Чтобы получить своё жильё, многим людям приходилось после работы идти на стройку и уже в качестве разнорабочих помогать строителям. Раствор носили, убирали. Этот метод строительства собственного жилья назывался горьковским. Хочешь квартиру быстрее – иди и строй её.

Если квартира была трёхкомнатной, какие, например, есть в доме 16а по ул. Чернышевского, то в одну из комнат подселяли какого-то одинокого человека, то есть квартира всё равно оставалась коммунальной. Уже не восьмиметровая комнатка, но всё ещё и не полностью своё отдельное жильё.
После войны в районе улицы Чернышевского и на соседних улицах вдоль Лавочкина не планировалось размещать никакие предприятия и крупные учреждения, поэтому застройка шла небольшими двухэтажными кирпичными домиками, а дальше за ними была усадебная застройка. Район выглядел очень уютным.

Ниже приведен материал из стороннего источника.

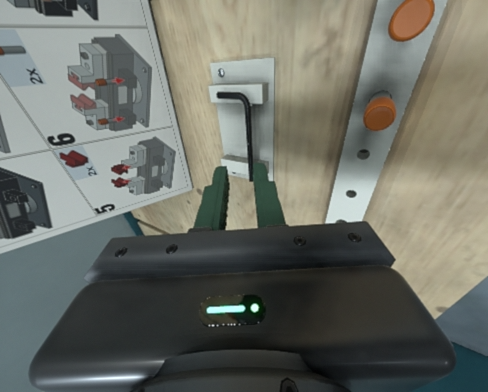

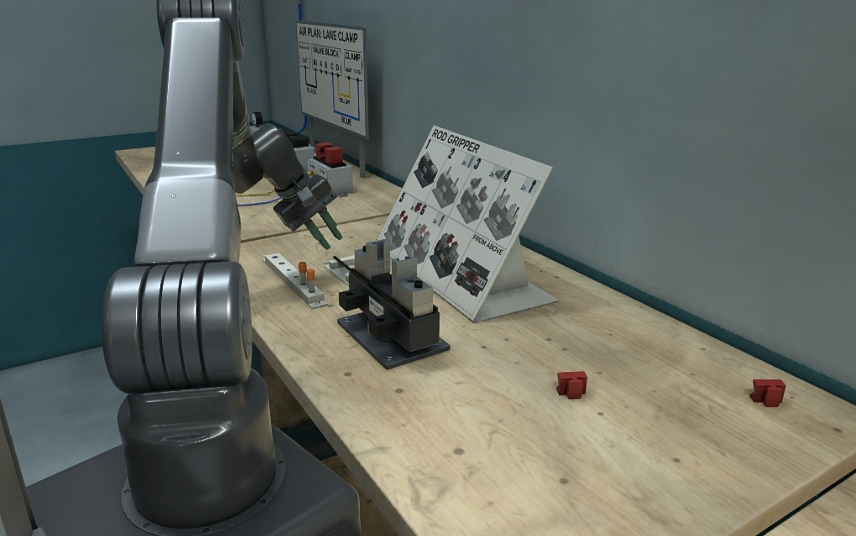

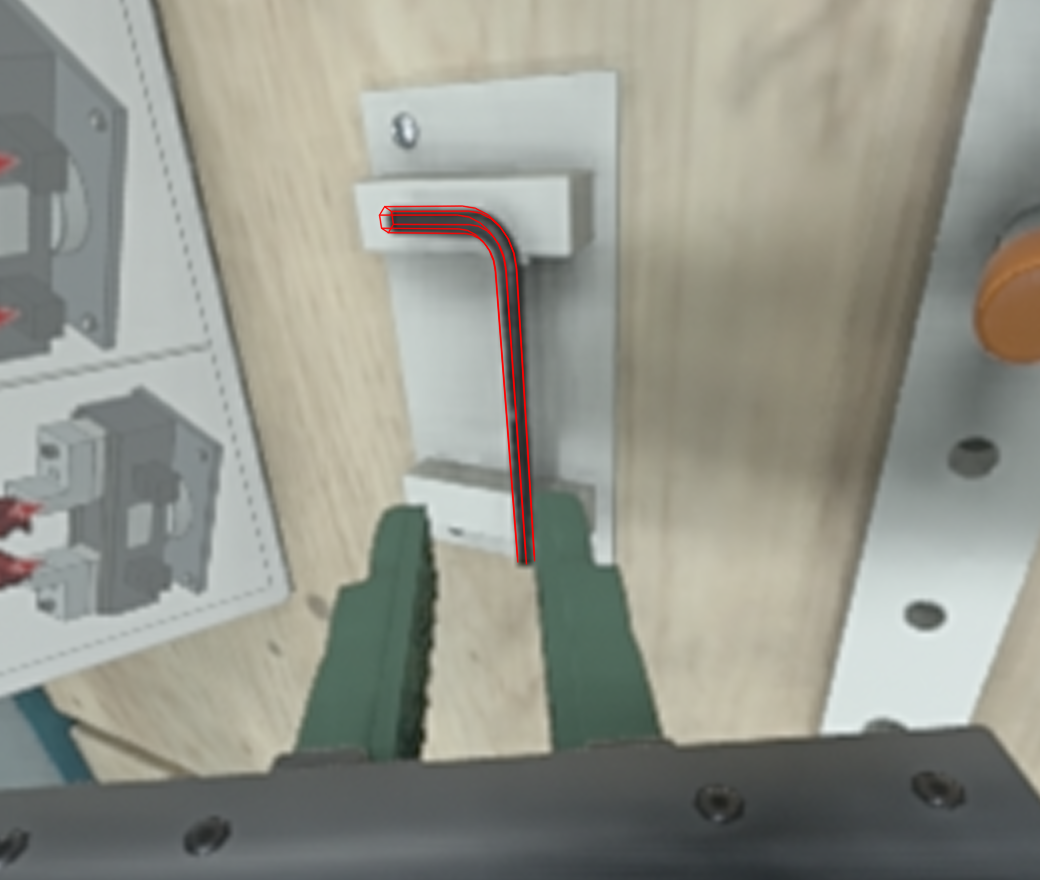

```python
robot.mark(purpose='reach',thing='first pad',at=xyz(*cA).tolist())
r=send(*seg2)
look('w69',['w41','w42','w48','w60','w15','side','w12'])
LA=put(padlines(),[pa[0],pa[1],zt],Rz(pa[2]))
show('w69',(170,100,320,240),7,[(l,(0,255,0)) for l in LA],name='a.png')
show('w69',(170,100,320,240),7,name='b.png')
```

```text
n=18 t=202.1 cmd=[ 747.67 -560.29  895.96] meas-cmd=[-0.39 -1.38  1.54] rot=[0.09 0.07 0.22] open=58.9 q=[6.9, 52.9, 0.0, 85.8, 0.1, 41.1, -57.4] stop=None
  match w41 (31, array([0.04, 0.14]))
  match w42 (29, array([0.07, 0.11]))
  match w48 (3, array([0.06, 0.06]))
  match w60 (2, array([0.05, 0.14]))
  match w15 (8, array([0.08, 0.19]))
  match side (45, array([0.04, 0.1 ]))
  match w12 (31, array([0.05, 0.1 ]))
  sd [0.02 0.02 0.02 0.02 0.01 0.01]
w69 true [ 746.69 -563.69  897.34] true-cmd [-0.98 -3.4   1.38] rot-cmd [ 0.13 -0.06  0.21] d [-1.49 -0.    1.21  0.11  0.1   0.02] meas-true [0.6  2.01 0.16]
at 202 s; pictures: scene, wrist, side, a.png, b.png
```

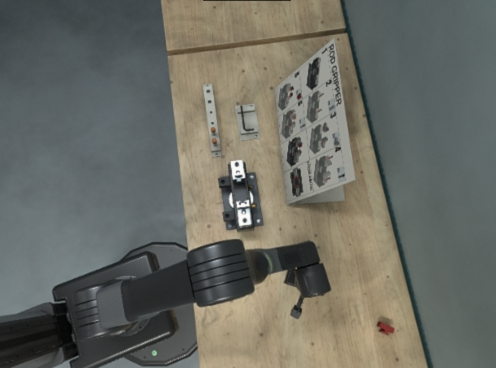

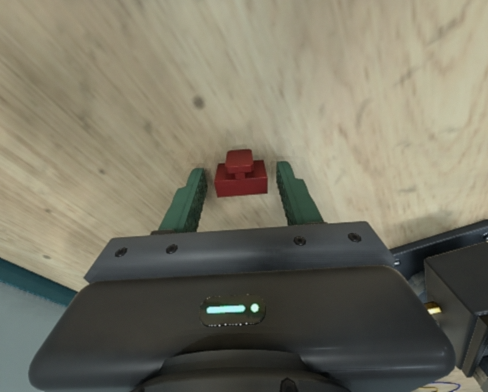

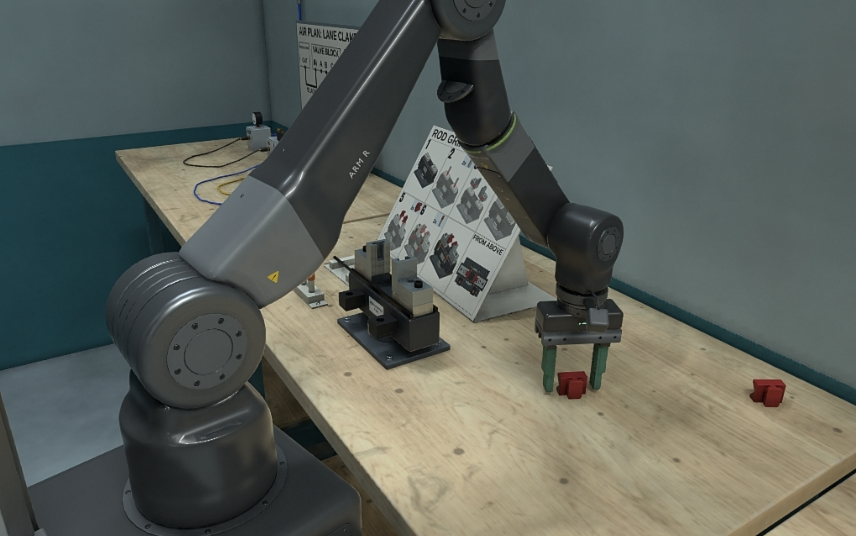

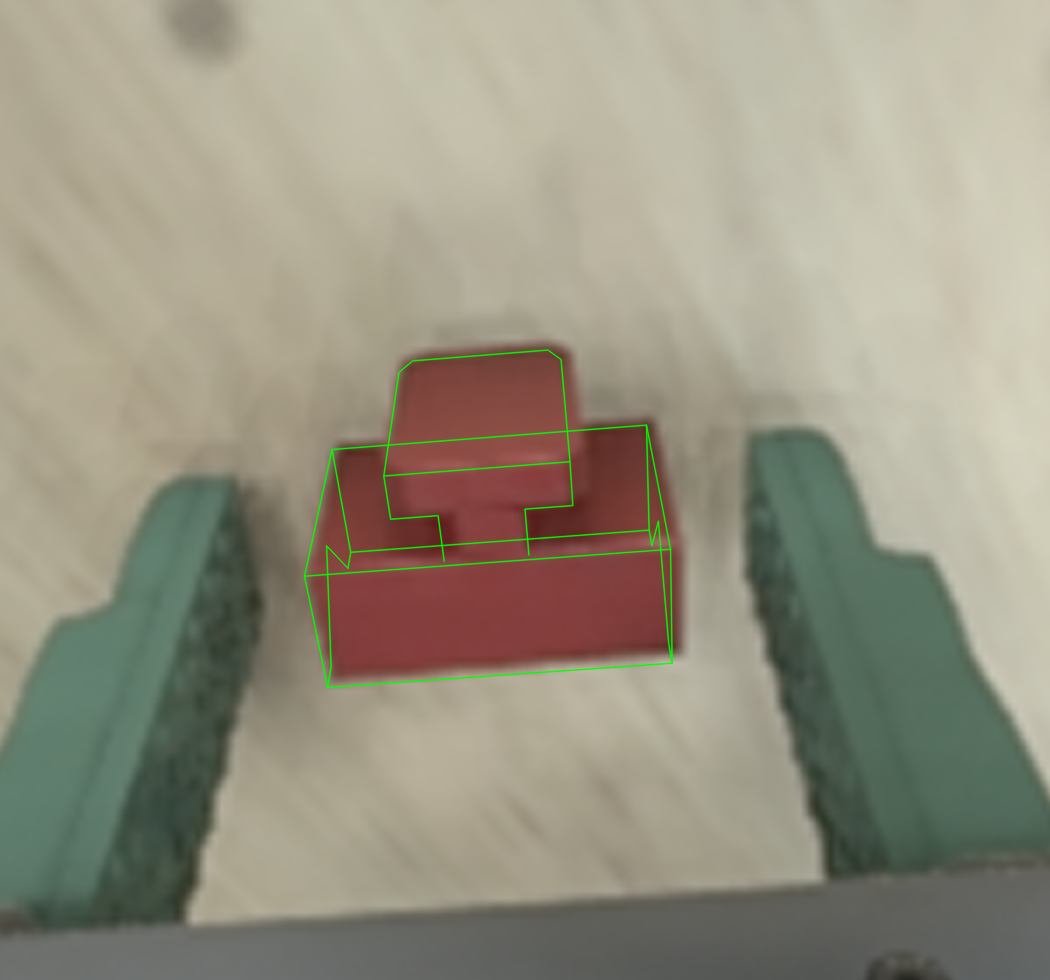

Улица Лавочкина, от которой отходят Чернышевского, Радищева и другие небольшие улочки, раньше называлась Шкляная гора (Скляная, Шклянная и другие варианты написания встречаются в архивных источниках). В Заднепровском районе это было очень распространённое название: было двенадцать Шкляных улиц и переулков, переименованных в 20-х годах в МОПРовские, Шкляный ручей.
Вид со Шкляной горы сегодня и восемьдесят лет назад
Но приблизительно в 60-е годы было принято решение о размещении в Смоленске военного зенитно-ракетного училища. Ударными темпами рядом начали строиться его корпуса и многоэтажки для военных. Появились новая школа №15, детские садики, гаражи, магазины. Жизнь в районе закипела.
Очень сложно на улицах Чернышевского и Радищева найти два совершенно одинаковых дома. Есть дома одноподъездные и двухподъездные. А есть двухэтажки, где у каждой квартиры свой отдельный вход с улицы – своего рода прототипы таунхаусов. Квартиры там располагаются друг над другом. У одних вход с первого этажа. А у других, как открываешь дверь, на второй этаж ведет лестница.

Но у первых таунхаусов очень быстро обнаружился и минус – люди прямо с улицы попадали в жилое помещение, а в мороз вместе с людьми попадал и холод. А если снегом дверь засыпет, то и не открыть. Ведь над дверью сначала были сделаны только небольшие навесы.

Из-за этого довольно быстро все квартиры в таунхаусах обзавелись пристроенными с улицы тамбурами. Поэтому так сложно на улице Радищева найти дома с двумя одинаковыми входами.
Атмосферные улицы Чернышевского и Радищева
При этом все дома в этом районе исключительно двухэтажные. Почему же строили именно двухэтажные, а не трёх- или одноэтажные домики, расскажем дальше.

Есть ещё одна интересная особенность у этих домов – это нумерация квартир. Почему-то квартиры пронумерованы справа налево, а не слева направо, как сейчас принято. Так что, если вам нужна квартира №1, ищите её в правой части дома.

Все двухэтажные дома по улицам Чернышевского и Радищева кирпичные, оштукатуренные снаружи. А внутренние стены покрыты деревянной дранкой.
Что же среди двухэтажных домов является бараками, а что – нет? И почему предпочтение отдавали строительству именно двухэтажек?

Время строительства двухэтажных домов чуть-чуть дольше, чем одноэтажных, но значительно короче, чем трёхэтажных. Поэтому двухэтажные было строить оптимально – за короткое время можно было ввести в эксплуатацию довольно много жилья.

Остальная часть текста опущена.